Прошёл год, как Вера Туманова впервые попала в Пчельники. Лида Пряхина, приехавшая навестить подругу, корила себя за то, что именно с её нелёгкой руки Вера очутилась в этой глуши. Да не просто очутилась, а приросла, пустила корни, и теперь не было никакой возможности вырвать её отсюда. Лида отчаялась выманить Веру обратно в Верхнедонск, она перепробовала все способы, но тщетно: ни кандидаты в приличные женихи, ни потенциальные работодатели, ни городские соблазны больше не привлекали её подругу. Но, странное дело, с каждой встречей та выглядела всё менее и менее несчастной – напротив, была умиротворена и безмятежна. И даже помолодела безо всяких процедур. Теперь уже Туманова утешала Пряхину больше, чем та её. Вера не уставала благодарить Лиду за то годичной давности приглашение выехать за город, которое чудесным образом преобразило дальнейшую Верину жизнь, за деятельное участие подруги в её судьбе. Новости про похождения бывшего мужа её не заинтересовали, и как Лида ни пыталась показать крупную на полполосы фотографию бывшего благоверного в обнимку с этой пигалицей Дрозд, где тот прилюдно лапал звезду за обтянутую шёлком задницу, Вера оставалась невозмутимой. Пряхина мимоходом сообщила о пышном отъезде Нины Бобровой в Париж, но и эта новость подругу не увлекла. Тогда Лида бросила «Штучку» на диван и переключилась на свою личную жизнь, которая была отнюдь не так безоблачна, как могло показаться на первый взгляд. Пересказав подробности наболевших проблем, спросила больше для приличия, как поживает и чем занимается сейчас Вера, и получила совершенно неприличную реакцию: лицо отшельницы просияло и сделалось до того счастливым, что стало противно. Нет, это не было притворством, Лида слишком хорошо знала свою подругу. В путаных объяснениях Тумановой её неприличного счастья она разбираться не стала. Поднялась и уехала в город искать сочувствия у других, более нормальных подруг.
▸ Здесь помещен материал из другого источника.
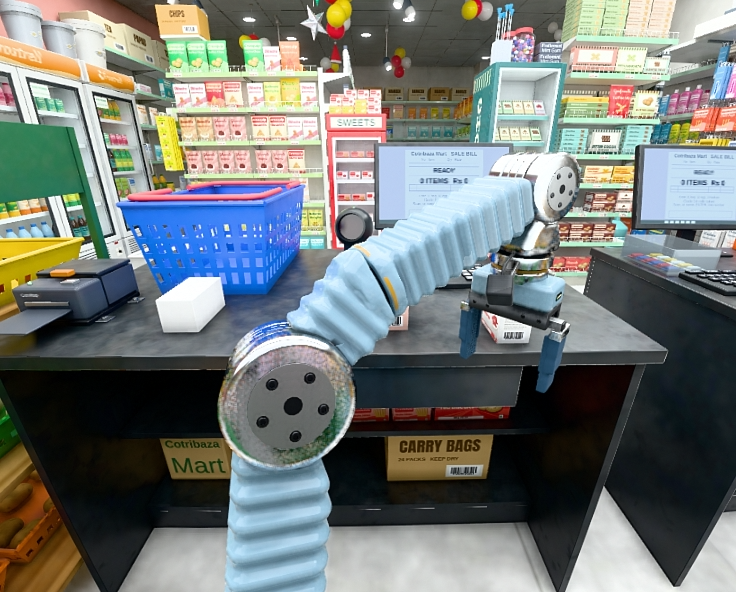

Проводив Лиду, Вера убрала со стола и села за рукопись. День задался лёгкий. Строчки сами стелились из-под пальцев, подгоняемые шелестом роящихся под потолком образов. Первые лимонные листья срывались с липовых ветвей и лодочками скользили мимо окон. Их замедленное падение навевало сладкую грусть, но сладость эта была свежа и приятна. Загустевшее от ночной прохлады озеро чернело среди сухих камышей. Вера рассеянно скользнула взглядом по кромке леса и вновь погрузилась в иллюзорный мир, из которого как сачком красивых бабочек ловила готовые в любой момент упорхнуть мысли.

Антона давно не было, и Вера начинала немного скучать по его немногословию, по ироничной улыбке, по глазам и рукам, привносящим в её жизнь то, что не могли дать никакие сны и фантазии. Они стали так близки, что им не требовалось ничего особенного, никаких подтверждений, демонстраций, доказательств. Пылкие слова, пустые красивости, праздничные выезды в свет – всё лишнее. Довольно тишины, их общего молчания, таинства случайных прикосновений. Их забота друг о друге была так естественна, что разрешительные резолюции могли бы всё испортить. Любовь ли это? Возможно. Только и давать определение их отношениям тоже казалось лишним. Какая разница, каким словом это называть? Да и нужно ли облекать в слова то, что существует и без слов?